What is the sum of the arithmetic series 18 sigma t-1 (5t-4)?

Answer 1

Answer:

783

Step-by-step explanation:

We have to find the sum of Arithmetic series from t = 1 to t = 18 represented by (5t - 4)

The formula to find the sum of an Arithmetic series when first and the last term is known is:

$S_{n}=\frac{n}{2}(a_{1}+a_{n})$

Here,

n = Total number of terms = 18

$a_{1}$ = First Term = 5(1) - 4 = 1

$a_{18}$ = 18th Term = 5(18) - 4 = 86

Using the values in the above formula, we get:

$S_{18}=\frac{18}{2}(1+86)\\\\ S_{18}=9(87)\\\\ S_{18}=783$

Thus, the sum of 18 terms of the given Arithmetic Series is 783.

Answer 2

Question :

What is the sum of the arithmetic series 18 sigma t-1 (5t-4)?

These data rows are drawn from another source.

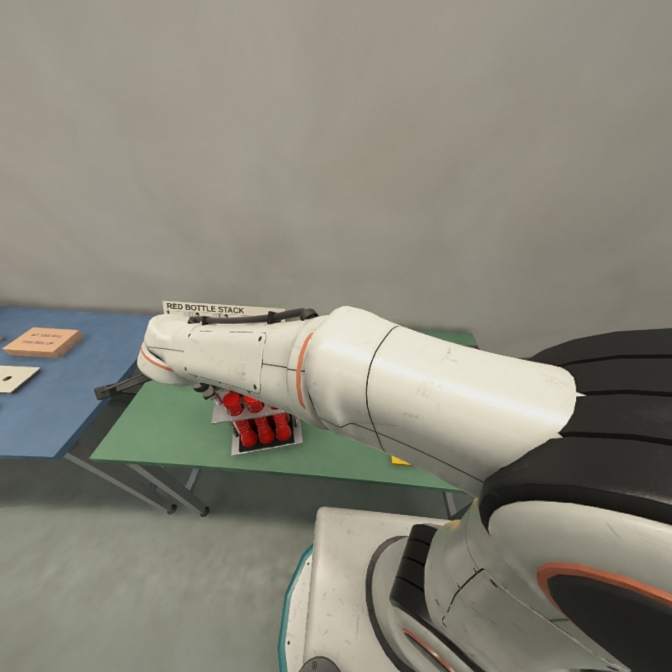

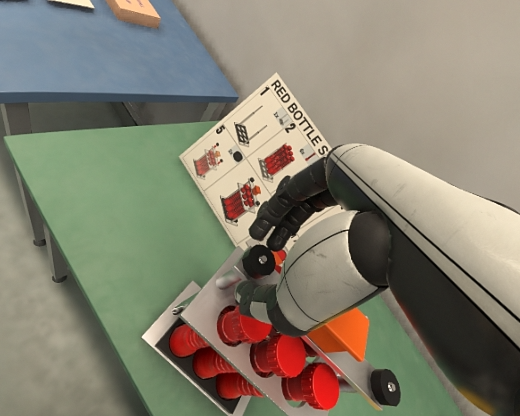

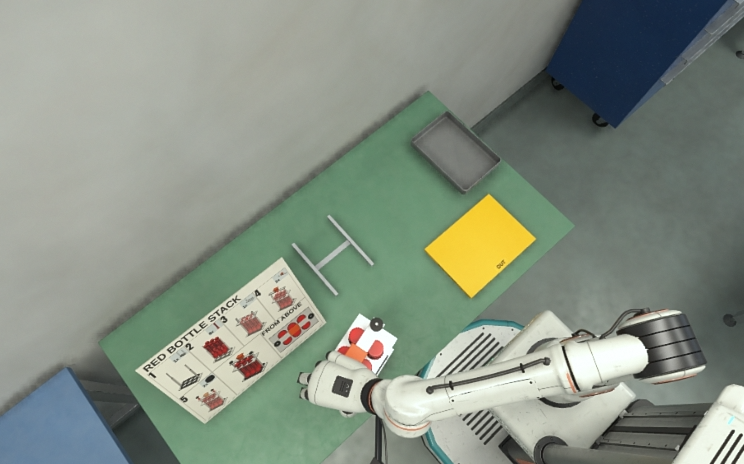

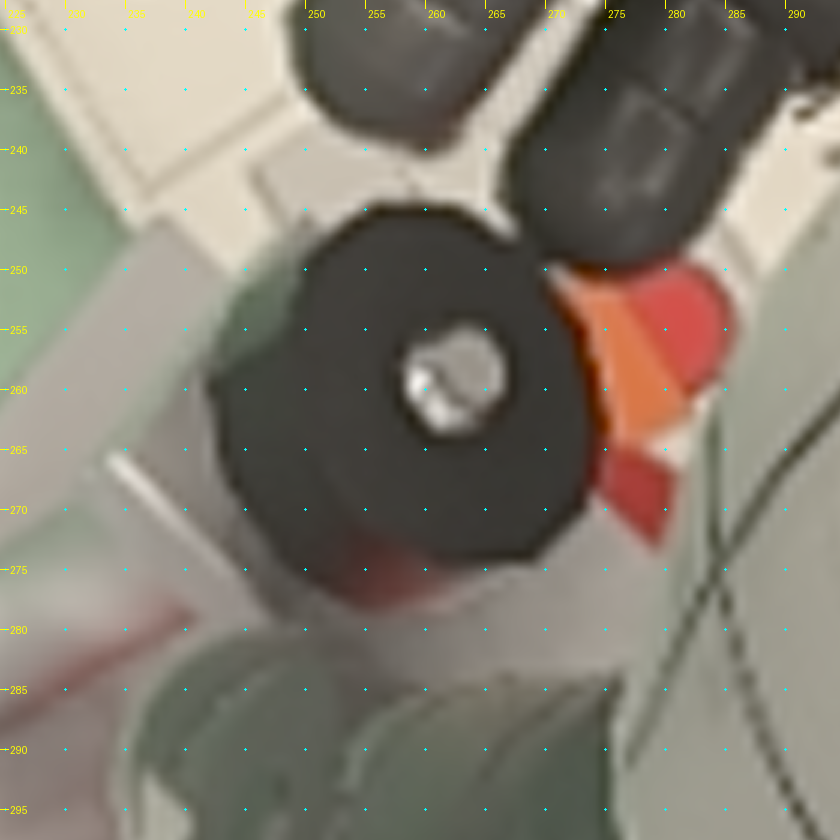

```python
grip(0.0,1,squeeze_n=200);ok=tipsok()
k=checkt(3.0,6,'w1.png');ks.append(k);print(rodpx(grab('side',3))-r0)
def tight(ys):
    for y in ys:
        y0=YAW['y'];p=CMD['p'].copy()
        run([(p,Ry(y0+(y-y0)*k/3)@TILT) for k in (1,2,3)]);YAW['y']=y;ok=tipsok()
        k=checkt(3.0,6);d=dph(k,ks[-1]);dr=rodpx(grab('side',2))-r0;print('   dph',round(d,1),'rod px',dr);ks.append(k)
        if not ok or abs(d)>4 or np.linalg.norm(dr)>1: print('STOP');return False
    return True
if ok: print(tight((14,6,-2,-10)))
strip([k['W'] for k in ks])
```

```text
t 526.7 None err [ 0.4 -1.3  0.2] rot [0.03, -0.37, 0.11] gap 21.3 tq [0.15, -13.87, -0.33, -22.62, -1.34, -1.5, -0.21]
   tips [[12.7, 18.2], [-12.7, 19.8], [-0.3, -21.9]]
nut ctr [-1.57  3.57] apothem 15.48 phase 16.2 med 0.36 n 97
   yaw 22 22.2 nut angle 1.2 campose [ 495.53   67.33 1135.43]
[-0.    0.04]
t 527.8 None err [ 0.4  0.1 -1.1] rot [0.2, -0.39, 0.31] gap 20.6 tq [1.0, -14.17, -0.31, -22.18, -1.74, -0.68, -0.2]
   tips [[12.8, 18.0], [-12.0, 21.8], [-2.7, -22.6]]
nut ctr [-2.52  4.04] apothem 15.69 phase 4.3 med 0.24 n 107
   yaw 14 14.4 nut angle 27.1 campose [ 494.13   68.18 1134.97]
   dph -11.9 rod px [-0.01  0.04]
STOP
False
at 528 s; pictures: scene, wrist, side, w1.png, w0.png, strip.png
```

Answer & Step-by-step explanation:

We have to find the sum of Arithmetic series from t = 1 to t = 18 represented by (5t - 4)

The formula to find the sum of an Arithmetic series when first and the last term is known is:

$S_{n}=\frac{n}{2}(a_{1}+a_{n})$

n = Total number of terms = 18

$a_{1}$ = First Term = 5(1) - 4 = 1

$a_{18}$ = 18th Term = 5(18) - 4 = 86

Using the values in the above formula, we get:

$S_{18}=\frac{18}{2}(1+86)\\S_{18}=9(87)\\ S_{18}=783$

Thus, the sum of 18 terms of the given Arithmetic Series is 783.